Today others are doing social service. Tomorrow you will put them in power, and you will find they have become masters. Social service seems to be the ladder to lord it over society. From such service nothing can come except harm.
But yes, there can be people so drunk on the juice of life, who have reached a space within where their lamp is lit, that the rays of their light fall on many, knowingly or unknowingly. It is not that they will go out to serve deliberately. Deliberate service can often be very dangerous.
I like to tell an incident.
In a church a priest was instructing children: one must do acts of service. Every day at least one small act of service in the direction of God—make this your rule of life! And I will ask you after seven days how much social service you did. The children asked, “What do you mean by social service?” He said, “If someone’s house is on fire, save them; if someone is drowning in a river, rescue them; if someone falls, lift them up; if an old man or woman needs to cross the road, help them cross. Wherever you see help is needed, offer it selflessly. Without this, no one can ever be dear to God. Service is religion.”
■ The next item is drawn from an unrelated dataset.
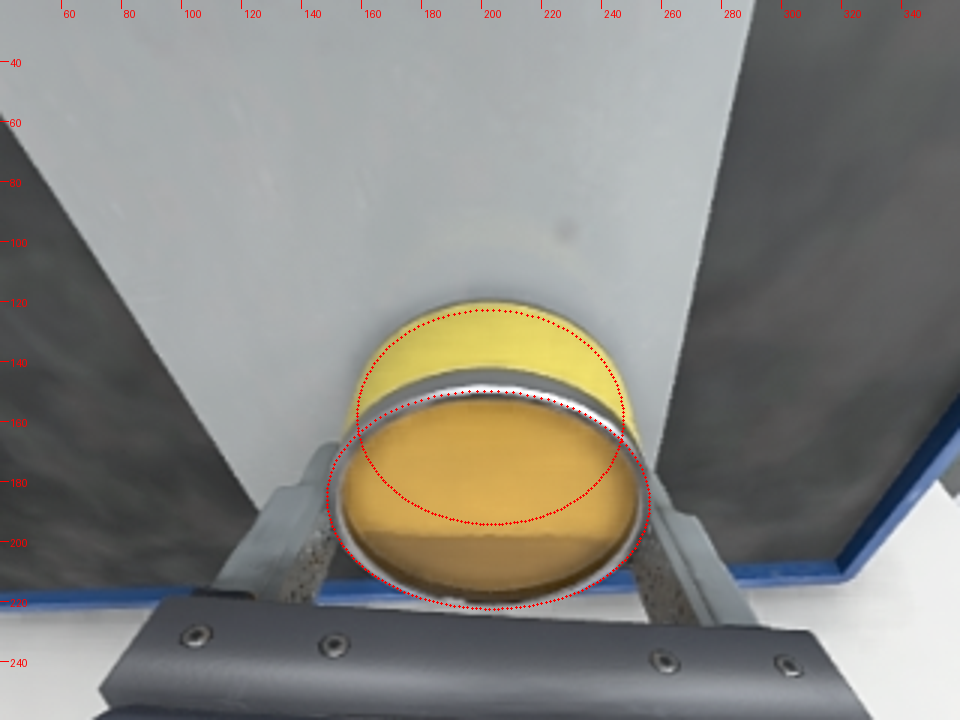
After seven days he returned and asked the children whether they had done any service. Three children raised their hands. He was very happy: three out of thirty—still, three. Today three, tomorrow thirty. He asked one, “What did you do?” He said, “I helped an old woman cross the road.” “Very good,” said the priest. “We must be compassionate to the elderly; they are weak; they have done much—now we must serve them.”
He asked the second child. “I too helped an old woman cross the road.” The priest wondered, “This one too?” Still, there are many old women; they must have found different ones. He asked the third. “I too helped an old woman cross the road.” The priest said, “Impossible! All three of you found old women?” They said, “Three? Where three—we found one! We three helped her cross.” He said, “Was she so weak that three of you were needed?” They said, “Weak? We barely managed even with three. She didn’t want to cross at all! She was so strong that even three of us barely got her across. But you told us to do some act of service, so we did.”
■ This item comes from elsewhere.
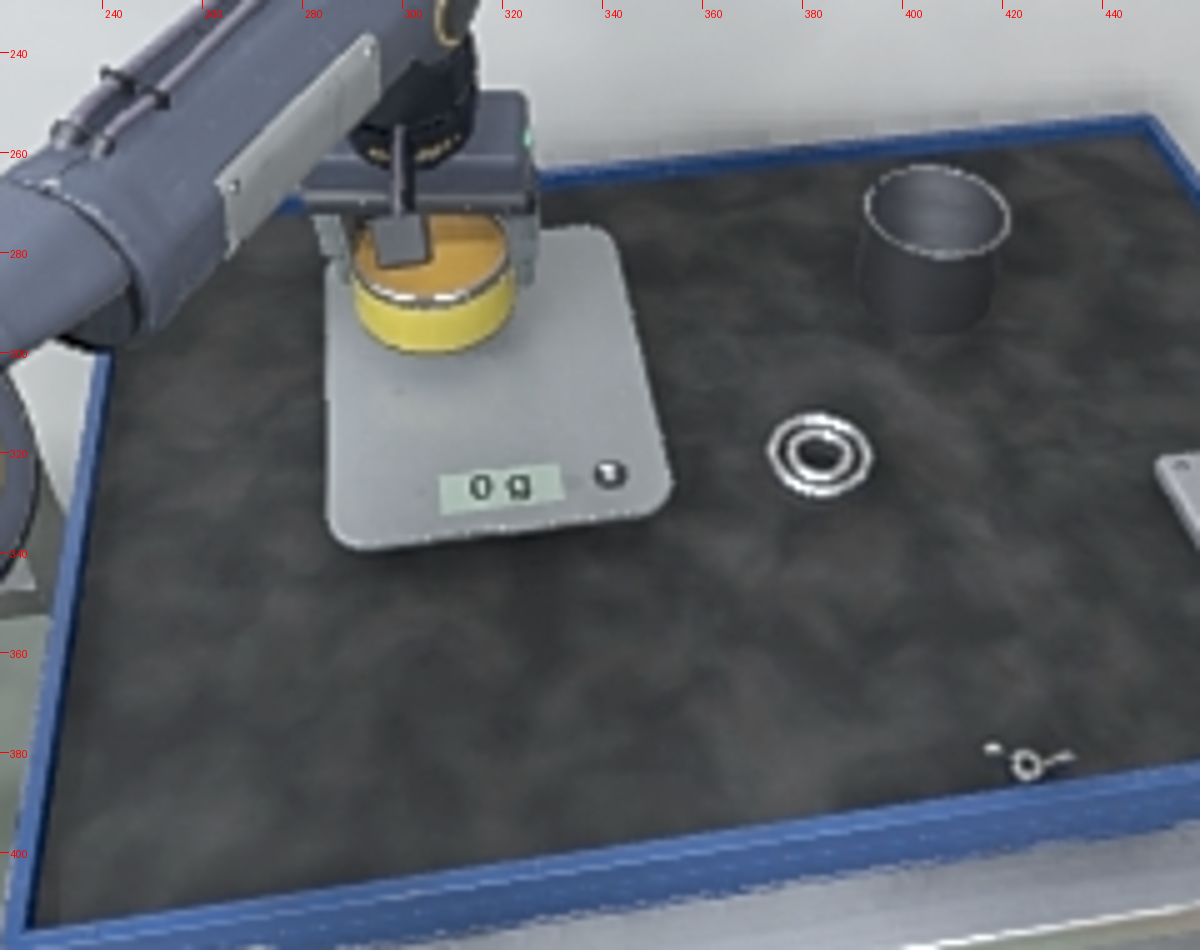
Good that they didn’t set someone’s house on fire in order to save them. Good that they didn’t push someone into the river to rescue them. But for those whose profession is service, they set out in the morning hunting for some opportunity to serve.
Such a mentality is not beneficial. Service is not religion; but religion is indeed service. Understand the difference. Service is not religion; doing service does not make one religious—sometimes it can even be irreligious. But whatever a religious person does is service. Therefore being religious is primary; being a servant is secondary.
Vinoba says, “Service is religion.” I do not accept that. I say, he is wrong. I say, religion is service. Whenever a person becomes religious, service flows from his life. But the reverse is not true: that whoever serves will become religious.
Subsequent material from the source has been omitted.